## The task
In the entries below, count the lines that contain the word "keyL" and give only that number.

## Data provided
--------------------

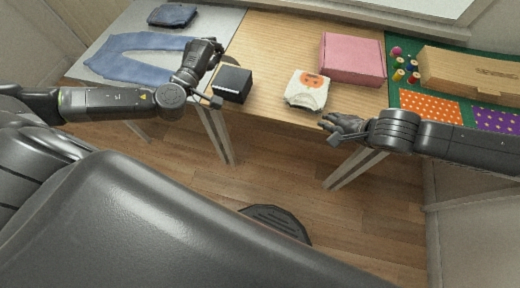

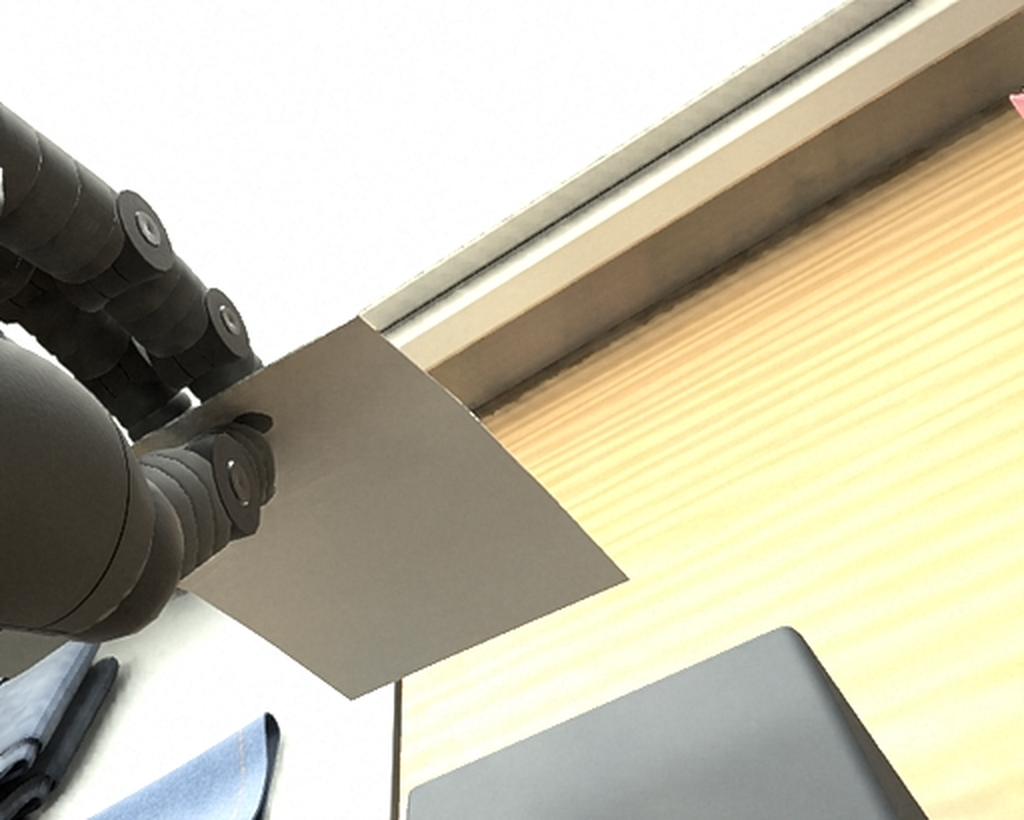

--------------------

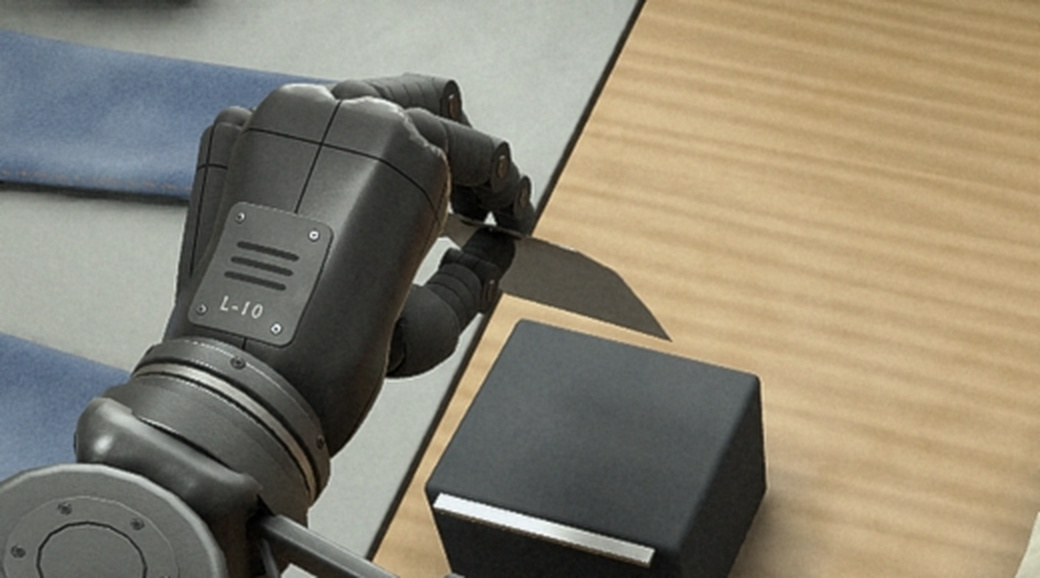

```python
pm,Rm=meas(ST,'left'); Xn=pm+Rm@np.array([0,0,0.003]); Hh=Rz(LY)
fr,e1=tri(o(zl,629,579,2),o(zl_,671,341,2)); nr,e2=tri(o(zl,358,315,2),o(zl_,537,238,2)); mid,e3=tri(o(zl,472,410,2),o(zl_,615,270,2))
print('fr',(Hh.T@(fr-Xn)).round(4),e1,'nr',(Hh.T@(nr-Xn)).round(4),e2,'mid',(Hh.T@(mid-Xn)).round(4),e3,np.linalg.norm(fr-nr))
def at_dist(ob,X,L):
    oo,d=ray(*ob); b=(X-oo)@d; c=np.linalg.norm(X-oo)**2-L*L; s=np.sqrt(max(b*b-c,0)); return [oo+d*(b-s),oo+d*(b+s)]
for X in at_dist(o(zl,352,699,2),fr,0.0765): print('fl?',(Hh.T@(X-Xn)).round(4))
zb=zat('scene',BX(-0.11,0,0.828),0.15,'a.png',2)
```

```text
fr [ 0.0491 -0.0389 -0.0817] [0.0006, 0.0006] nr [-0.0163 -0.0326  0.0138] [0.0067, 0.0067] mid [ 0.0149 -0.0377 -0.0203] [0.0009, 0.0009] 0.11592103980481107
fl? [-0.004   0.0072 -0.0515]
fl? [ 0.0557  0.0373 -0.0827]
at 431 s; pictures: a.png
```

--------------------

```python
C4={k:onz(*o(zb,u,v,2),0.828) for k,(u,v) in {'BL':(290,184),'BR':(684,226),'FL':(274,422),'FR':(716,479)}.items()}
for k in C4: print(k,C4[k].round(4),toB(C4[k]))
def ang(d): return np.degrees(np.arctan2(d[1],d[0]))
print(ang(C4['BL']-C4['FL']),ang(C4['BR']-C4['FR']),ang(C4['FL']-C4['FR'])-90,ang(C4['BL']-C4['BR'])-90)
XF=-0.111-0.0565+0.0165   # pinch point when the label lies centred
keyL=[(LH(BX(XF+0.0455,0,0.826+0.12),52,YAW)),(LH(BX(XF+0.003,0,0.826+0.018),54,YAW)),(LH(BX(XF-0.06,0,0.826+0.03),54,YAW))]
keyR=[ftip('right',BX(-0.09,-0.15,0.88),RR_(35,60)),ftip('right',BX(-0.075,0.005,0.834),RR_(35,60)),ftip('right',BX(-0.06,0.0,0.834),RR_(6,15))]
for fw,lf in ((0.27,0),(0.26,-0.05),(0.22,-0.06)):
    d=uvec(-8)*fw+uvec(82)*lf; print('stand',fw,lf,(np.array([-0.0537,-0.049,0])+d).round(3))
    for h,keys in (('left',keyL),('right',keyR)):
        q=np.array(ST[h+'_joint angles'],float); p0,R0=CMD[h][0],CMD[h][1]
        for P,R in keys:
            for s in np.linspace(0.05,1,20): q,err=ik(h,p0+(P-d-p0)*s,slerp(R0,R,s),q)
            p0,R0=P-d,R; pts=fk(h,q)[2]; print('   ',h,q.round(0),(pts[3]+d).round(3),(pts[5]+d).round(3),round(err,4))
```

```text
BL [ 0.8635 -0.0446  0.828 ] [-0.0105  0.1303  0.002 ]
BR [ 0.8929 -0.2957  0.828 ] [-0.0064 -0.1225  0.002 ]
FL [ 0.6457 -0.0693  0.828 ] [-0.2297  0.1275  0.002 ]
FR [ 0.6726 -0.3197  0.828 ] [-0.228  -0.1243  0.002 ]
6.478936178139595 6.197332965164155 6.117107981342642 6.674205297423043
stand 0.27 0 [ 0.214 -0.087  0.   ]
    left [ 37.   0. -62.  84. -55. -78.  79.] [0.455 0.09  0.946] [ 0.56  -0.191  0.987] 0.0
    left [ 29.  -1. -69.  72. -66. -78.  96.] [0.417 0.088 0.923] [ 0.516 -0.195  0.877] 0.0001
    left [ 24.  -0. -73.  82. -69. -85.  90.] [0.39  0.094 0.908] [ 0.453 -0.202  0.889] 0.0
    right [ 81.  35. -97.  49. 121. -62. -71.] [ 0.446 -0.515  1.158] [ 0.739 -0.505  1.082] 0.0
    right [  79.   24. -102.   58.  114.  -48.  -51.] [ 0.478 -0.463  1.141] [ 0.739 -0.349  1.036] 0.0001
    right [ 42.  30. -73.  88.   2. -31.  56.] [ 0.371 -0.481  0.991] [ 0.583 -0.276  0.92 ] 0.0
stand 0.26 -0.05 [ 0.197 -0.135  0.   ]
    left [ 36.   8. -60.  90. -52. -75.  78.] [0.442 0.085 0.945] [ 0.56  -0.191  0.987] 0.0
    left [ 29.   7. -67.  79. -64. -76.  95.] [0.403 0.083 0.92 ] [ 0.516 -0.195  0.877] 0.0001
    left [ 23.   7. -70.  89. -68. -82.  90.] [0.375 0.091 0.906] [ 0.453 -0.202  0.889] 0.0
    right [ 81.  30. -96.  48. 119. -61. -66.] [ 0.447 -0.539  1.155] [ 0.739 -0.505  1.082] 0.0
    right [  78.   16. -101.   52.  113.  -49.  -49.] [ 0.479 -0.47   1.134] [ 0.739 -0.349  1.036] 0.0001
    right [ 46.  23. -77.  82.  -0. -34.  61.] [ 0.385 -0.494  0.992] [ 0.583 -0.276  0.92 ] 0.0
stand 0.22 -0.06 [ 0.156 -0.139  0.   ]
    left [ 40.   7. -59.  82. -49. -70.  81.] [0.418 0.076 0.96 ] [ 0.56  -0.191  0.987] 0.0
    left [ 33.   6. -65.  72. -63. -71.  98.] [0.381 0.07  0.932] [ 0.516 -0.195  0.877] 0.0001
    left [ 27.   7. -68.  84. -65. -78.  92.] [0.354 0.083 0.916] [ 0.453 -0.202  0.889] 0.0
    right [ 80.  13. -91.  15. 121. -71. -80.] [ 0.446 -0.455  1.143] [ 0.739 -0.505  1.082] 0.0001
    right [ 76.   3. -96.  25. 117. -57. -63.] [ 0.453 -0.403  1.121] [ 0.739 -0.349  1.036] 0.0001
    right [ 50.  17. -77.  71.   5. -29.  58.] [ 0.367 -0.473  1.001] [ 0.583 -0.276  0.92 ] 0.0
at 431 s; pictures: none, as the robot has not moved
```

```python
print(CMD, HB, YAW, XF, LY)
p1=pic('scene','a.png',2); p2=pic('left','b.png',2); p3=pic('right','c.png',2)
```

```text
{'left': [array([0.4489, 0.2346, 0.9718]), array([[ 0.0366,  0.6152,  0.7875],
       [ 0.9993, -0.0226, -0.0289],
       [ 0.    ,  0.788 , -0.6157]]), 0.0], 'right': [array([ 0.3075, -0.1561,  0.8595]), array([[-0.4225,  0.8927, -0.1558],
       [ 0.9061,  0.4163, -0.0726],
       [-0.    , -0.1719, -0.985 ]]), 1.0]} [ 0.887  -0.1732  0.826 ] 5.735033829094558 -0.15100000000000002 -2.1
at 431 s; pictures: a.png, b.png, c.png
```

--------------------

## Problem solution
2